Рашер не дожил до суда в Нюрнберге. В 1944 году он был помещен в концентрационный лагерь Бухенвальд за фальсификацию научных результатов, хищение выделенных на исследования денег и убийство бывшего ассистента. Впоследствии, по иронии судьбы, его перевели в Дахау, где и расстреляли за несколько дней до прихода армии союзников.
Если Рашером двигало желание сделать карьеру и заработать, то хирургом Карлом Гебхардтом руководил страх. В 1942 году его направили осмотреть раненного в ходе операции британских спецслужб высокопоставленного нацистского чиновника Рейнхарда Гейдриха. Коллеги советовали Гебхардту применить недавно созданные противомикробные сульфаниламиды, но тот отказался, настаивая, что пациент поправится и без них. Однако Гейдрих впал в кому и скончался. Гиммлер, чьим личным врачом на тот момент работал Гебхардт, предложил хирургу доказать, что сульфаниламиды действительно бесполезны при лечении инфицированных ран и не его ошибочное решение привело к смерти Гейдриха.
Перепуганный Гебхардт с энтузиазмом взялся за дело. Эксперименты было решено проводить в женском концентрационном лагере Равенсбрюк. Гебхардт наносил заключенным раны, которые затем инфицировал возбудителями разных инфекций. Чтобы точнее воспроизвести боевые ранения, микробов вводили в рану вместе с деревянными щепками или битым стеклом. Поскольку сначала никто из участников эксперимента не погиб, Гебхардт начал искать способы сделать инфекцию тяжелее и добился своего, останавливая кровоток в поврежденной мышце путем перевязывания с обеих сторон.
Результаты Гебхардта были предсказуемыми и никак не зависели от реальной эффективности сульфаниламидов: исследователь был слишком заинтересован в отрицательном результате. В его контролируемых испытаниях экспериментальная группа содержалась в тяжелых условиях, а контрольная получала хороший уход, что создавало впечатление бесполезности лечения.
Гебхардт также изучал регенерацию костной, мышечной и нервной тканей, возможность их трансплантации. Удаляя часть одной из костей голени, он замещал ее металлическим протезом или не замещал ничем, наблюдая, в каком случае организм будет лучше реагировать на травму. Часто “пациентка” переносила несколько операций подряд, постепенно превращаясь в инвалида. Некоторым жертвам Гебхардт ампутировал руки, после чего убивал смертельной инъекцией – шансов выжить после такой операции без ухода у них все равно было немного. Затем, правда без особого успеха, пытался пересаживать ампутированные руки солдатам, потерявшим в сражении свои.
За жестокие эксперименты Гебхардт был приговорен Нюрнбергским судом к смертной казни, а его ассистенты Фриц Фишер и Герта Оберхаузер – к пожизненному заключению и двадцати годам тюрьмы соответственно.
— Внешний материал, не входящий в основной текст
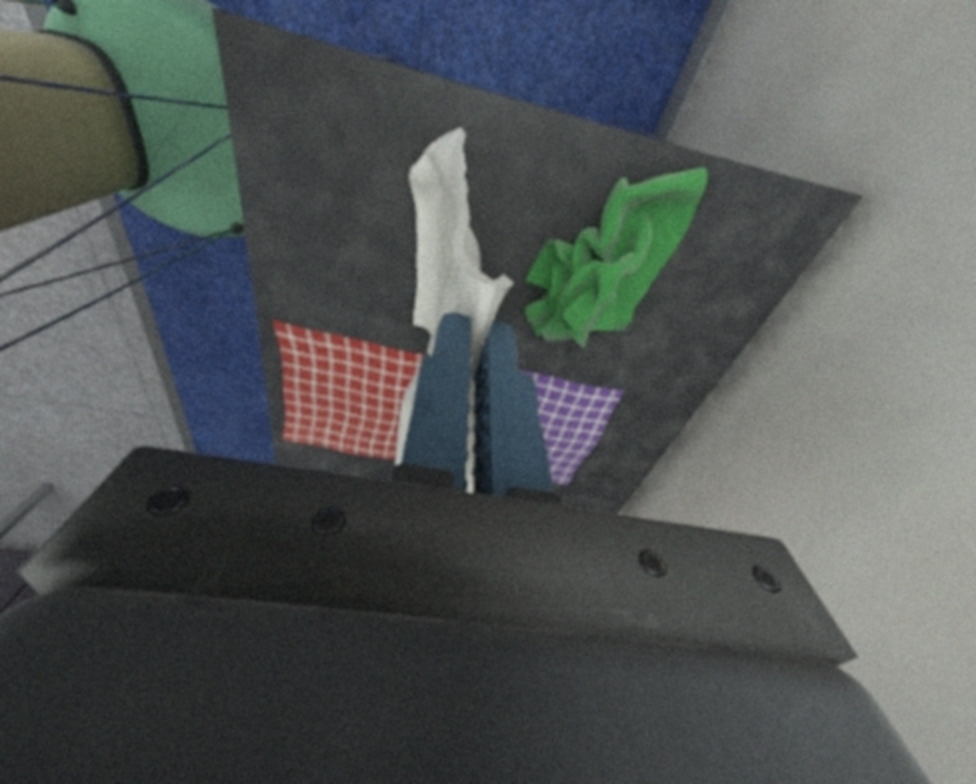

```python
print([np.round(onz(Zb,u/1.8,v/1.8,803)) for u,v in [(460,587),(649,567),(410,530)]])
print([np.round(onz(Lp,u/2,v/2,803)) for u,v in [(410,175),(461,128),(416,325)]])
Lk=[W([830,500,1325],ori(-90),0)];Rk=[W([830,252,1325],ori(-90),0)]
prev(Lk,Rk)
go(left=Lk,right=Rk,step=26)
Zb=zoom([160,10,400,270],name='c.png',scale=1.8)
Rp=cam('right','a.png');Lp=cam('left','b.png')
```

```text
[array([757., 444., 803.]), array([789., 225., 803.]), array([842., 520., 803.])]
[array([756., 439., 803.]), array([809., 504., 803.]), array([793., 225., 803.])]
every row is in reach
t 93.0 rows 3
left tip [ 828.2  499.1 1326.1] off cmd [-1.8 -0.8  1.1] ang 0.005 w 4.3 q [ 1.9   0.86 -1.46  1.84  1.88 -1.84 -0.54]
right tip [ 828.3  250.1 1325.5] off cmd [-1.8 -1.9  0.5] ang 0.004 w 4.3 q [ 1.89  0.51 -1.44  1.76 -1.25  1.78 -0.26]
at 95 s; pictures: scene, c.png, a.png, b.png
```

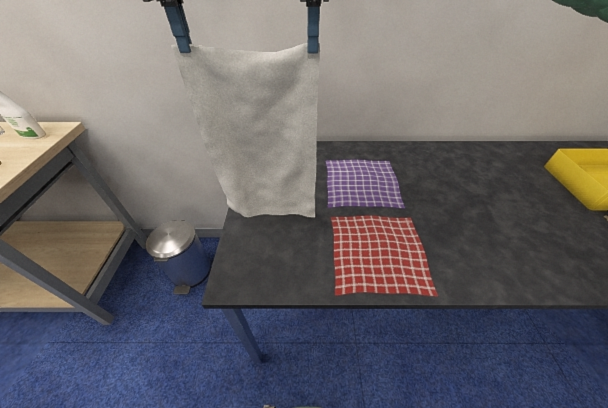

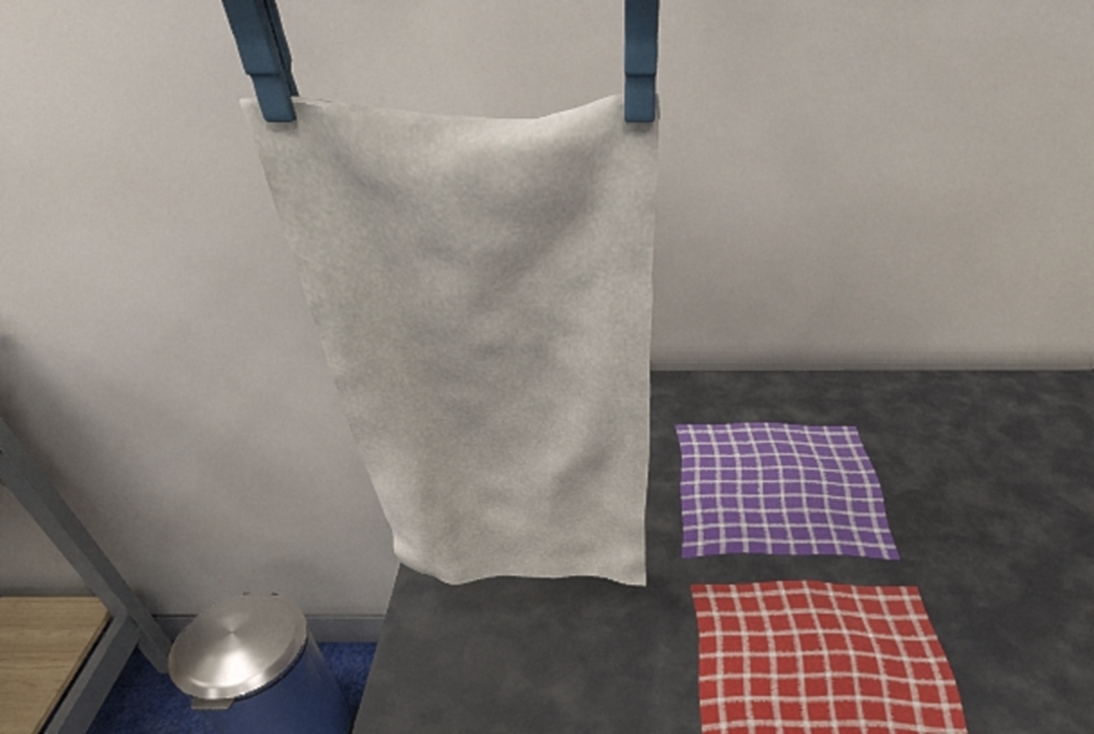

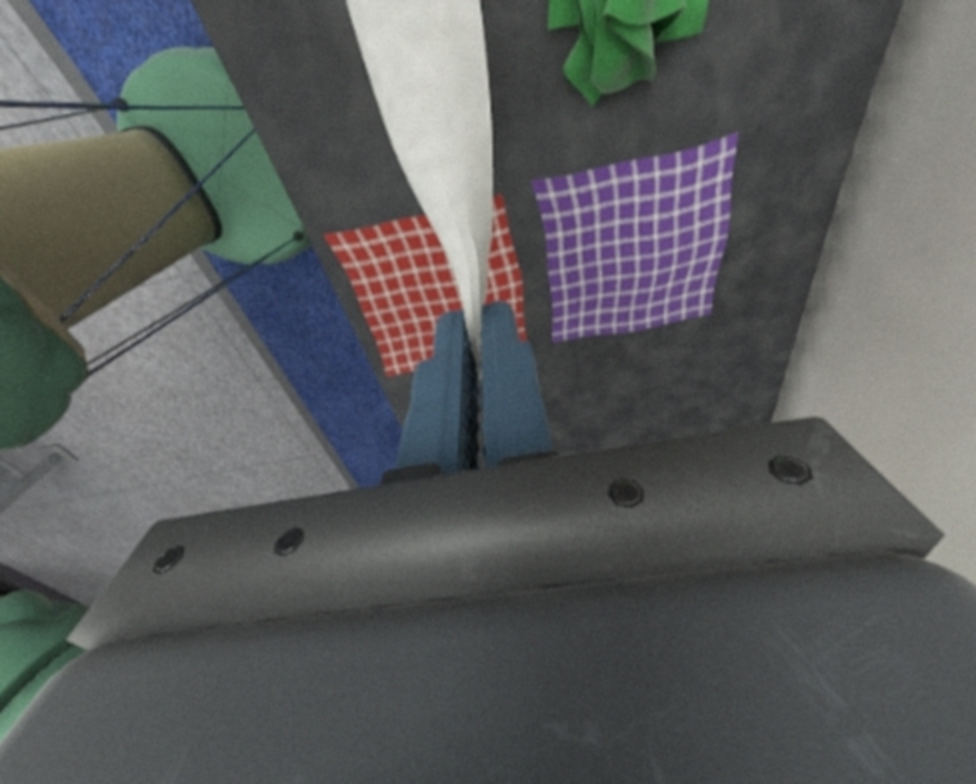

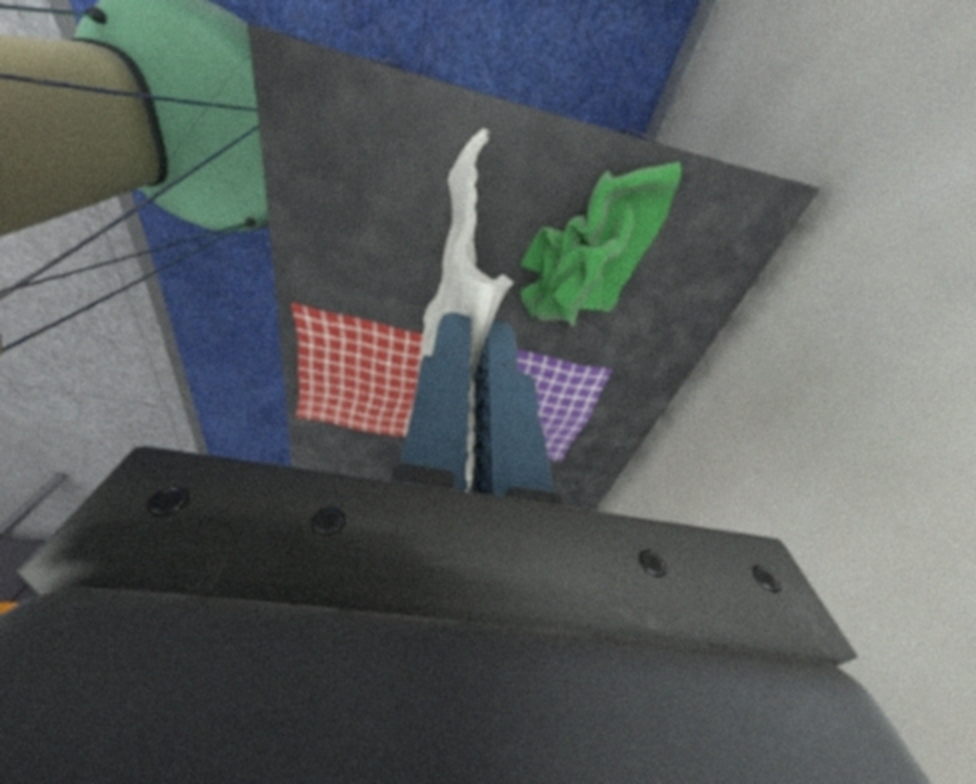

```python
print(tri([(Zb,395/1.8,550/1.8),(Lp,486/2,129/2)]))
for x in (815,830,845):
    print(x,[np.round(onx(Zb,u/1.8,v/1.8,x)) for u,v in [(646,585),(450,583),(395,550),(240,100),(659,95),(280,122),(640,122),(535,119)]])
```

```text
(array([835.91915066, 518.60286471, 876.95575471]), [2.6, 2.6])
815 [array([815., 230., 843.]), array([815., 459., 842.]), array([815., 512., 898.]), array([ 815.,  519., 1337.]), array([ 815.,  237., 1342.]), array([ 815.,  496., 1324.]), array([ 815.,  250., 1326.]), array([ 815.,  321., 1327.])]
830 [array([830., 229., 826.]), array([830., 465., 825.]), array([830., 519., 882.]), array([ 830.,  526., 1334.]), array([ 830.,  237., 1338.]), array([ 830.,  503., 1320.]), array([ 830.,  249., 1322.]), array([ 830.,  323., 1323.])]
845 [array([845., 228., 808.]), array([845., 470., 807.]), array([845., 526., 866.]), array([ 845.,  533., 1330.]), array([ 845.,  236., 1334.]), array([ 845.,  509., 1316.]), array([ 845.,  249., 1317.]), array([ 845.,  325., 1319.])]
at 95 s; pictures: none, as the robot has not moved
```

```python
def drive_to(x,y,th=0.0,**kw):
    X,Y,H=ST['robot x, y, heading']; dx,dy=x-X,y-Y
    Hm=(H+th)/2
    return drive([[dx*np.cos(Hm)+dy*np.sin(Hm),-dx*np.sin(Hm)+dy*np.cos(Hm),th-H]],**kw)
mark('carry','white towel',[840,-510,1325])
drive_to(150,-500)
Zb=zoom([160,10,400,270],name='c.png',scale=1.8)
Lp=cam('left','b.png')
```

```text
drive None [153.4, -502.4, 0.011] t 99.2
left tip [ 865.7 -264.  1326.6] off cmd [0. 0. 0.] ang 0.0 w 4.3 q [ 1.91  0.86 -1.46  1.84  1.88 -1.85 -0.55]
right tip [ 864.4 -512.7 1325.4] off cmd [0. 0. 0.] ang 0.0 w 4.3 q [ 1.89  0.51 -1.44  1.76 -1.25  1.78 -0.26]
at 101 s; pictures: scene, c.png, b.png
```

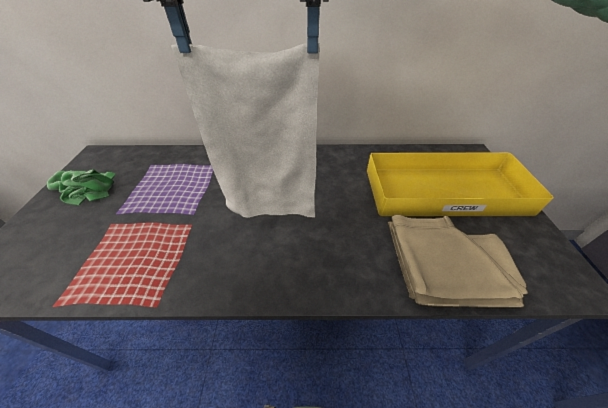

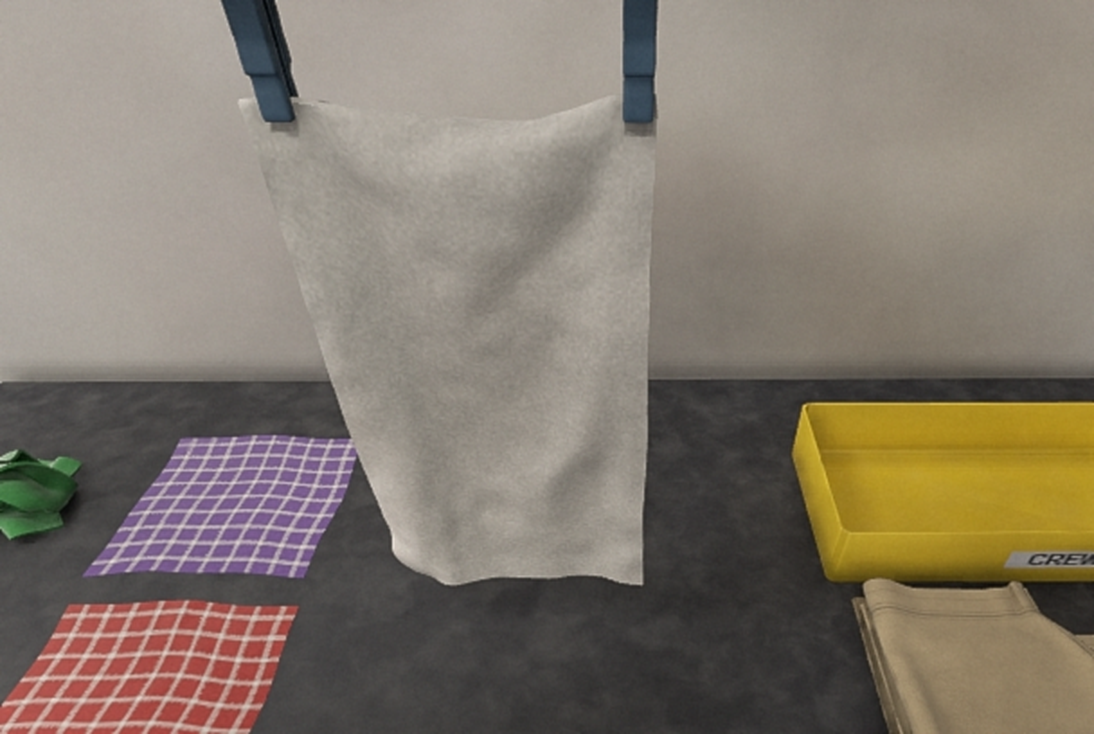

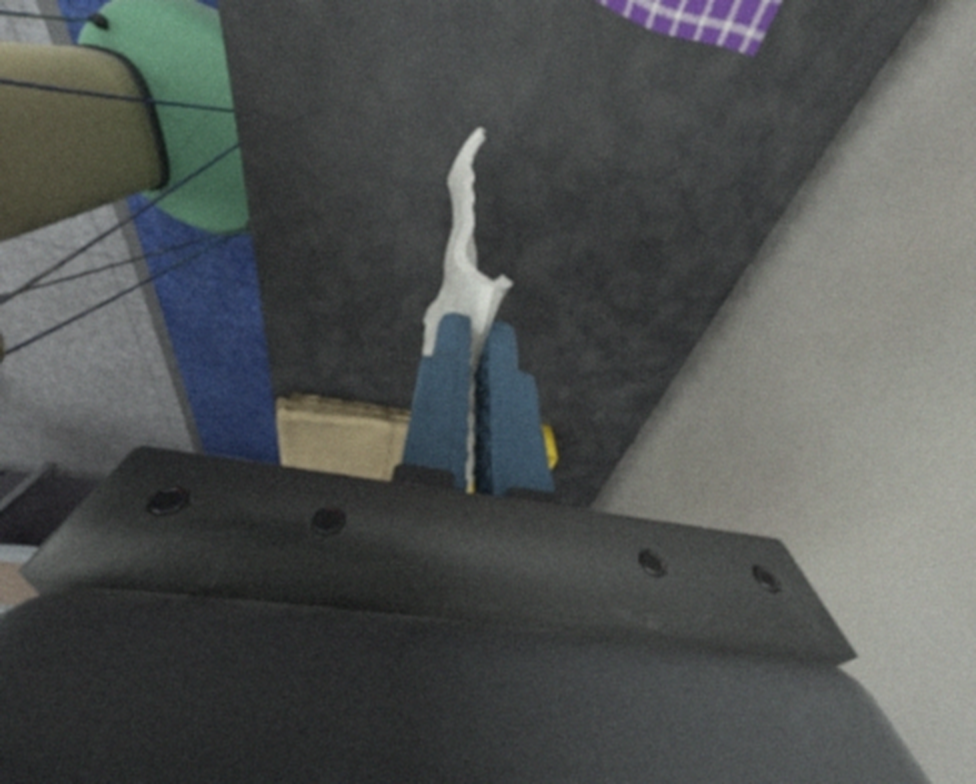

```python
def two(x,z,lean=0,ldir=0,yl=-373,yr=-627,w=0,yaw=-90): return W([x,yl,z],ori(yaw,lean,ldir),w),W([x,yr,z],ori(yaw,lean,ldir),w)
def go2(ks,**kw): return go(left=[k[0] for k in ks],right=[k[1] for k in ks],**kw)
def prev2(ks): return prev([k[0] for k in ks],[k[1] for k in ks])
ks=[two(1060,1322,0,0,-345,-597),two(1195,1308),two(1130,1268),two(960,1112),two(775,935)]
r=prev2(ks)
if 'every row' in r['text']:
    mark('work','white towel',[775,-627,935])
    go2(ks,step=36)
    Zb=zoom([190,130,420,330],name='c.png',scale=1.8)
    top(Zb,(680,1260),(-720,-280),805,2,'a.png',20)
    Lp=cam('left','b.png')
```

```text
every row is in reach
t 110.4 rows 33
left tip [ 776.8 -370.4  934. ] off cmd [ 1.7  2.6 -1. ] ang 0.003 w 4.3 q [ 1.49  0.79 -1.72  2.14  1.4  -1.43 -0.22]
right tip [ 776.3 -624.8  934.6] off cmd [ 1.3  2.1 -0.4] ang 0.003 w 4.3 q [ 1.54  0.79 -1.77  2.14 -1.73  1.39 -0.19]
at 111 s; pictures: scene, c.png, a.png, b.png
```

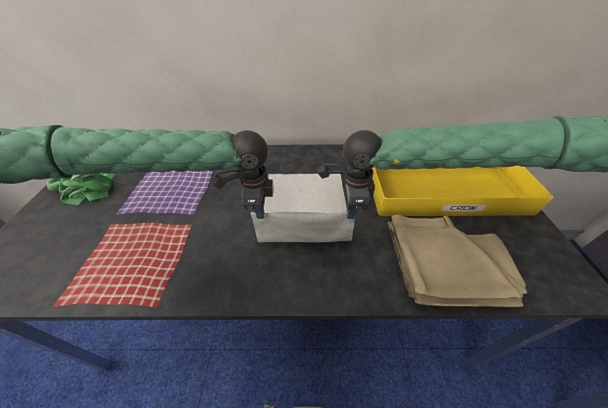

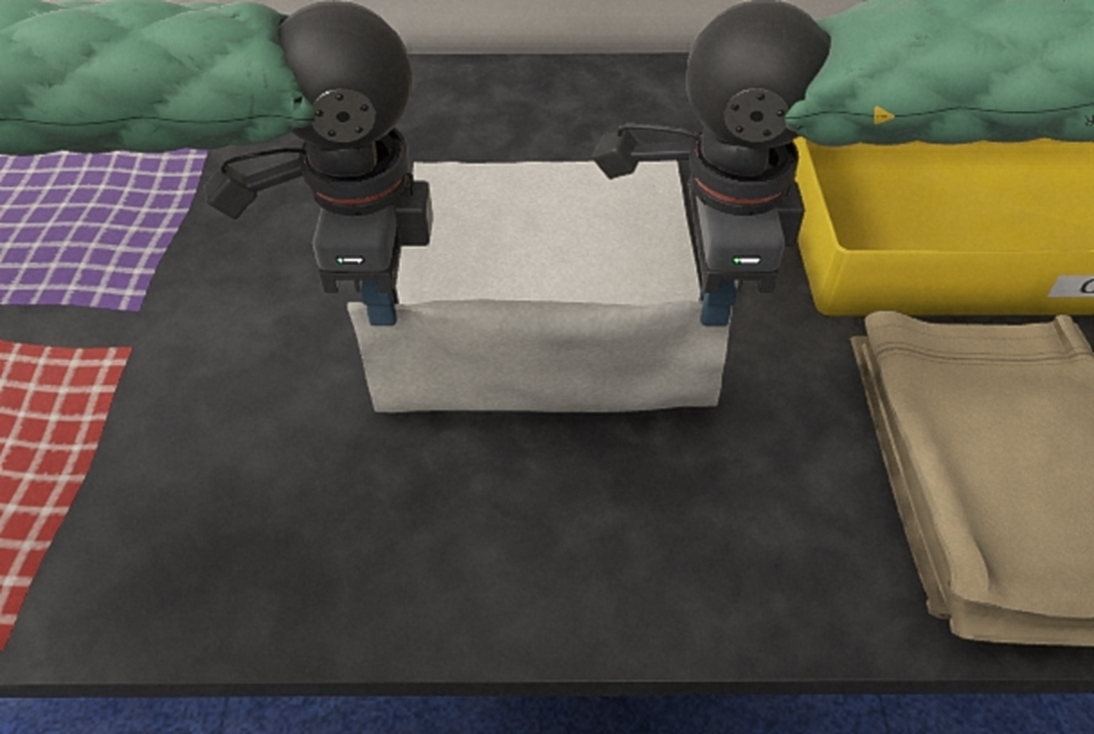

Среди прочих предстал перед трибуналом в Нюрнберге и известный инфекционист Герхард Розе, проводивший эксперименты на психически больных и заключенных концентрационных лагерей. В частности, суд рассматривал клинические испытания экспериментальной вакцины от тифа. Розе отобрал несколько десятков здоровых людей и разделил их на две группы. Одну он привил, вторая была контрольной. Затем всех участников эксперимента принудительно заражали тифом и сравнивали смертность в группах. С точки зрения дизайна эксперимент был безупречен.
В своем последнем слове Розе выразил недоумение в связи с тем, что чистая наука, которой он занимался, стала предметом рассмотрения военного суда.
Уважаемый трибунал, среди обвиняемых этого процесса есть ученые, и они сталкиваются с большой трудностью – с тем, что обвинение превратило вопросы чисто научные в политические и идеологические… Обвинения против меня лично сводятся к тому, как я отношусь к экспериментам на человеке в области тифа и малярии, которые мы, немецкие ученые, провели по приказу государства. Работы такого рода не имеют никакого отношения ни к политике, ни к идеологии. Они направлены на благо человечества. Те же проблемы и потребности существуют везде, где нужно бороться с опасностью эпидемий, вне зависимости от доминирующей идеологии.
Наверное, удивление Розе было искренним. Для экспериментатора того времени ответ на вопрос, может ли благо человечества оправдать страдания и даже гибель участников эксперимента, вовсе не был очевидным. К сороковым годам прошлого века медицинские опыты на людях были уже достаточно распространены, и не всегда в них участвовали добровольцы.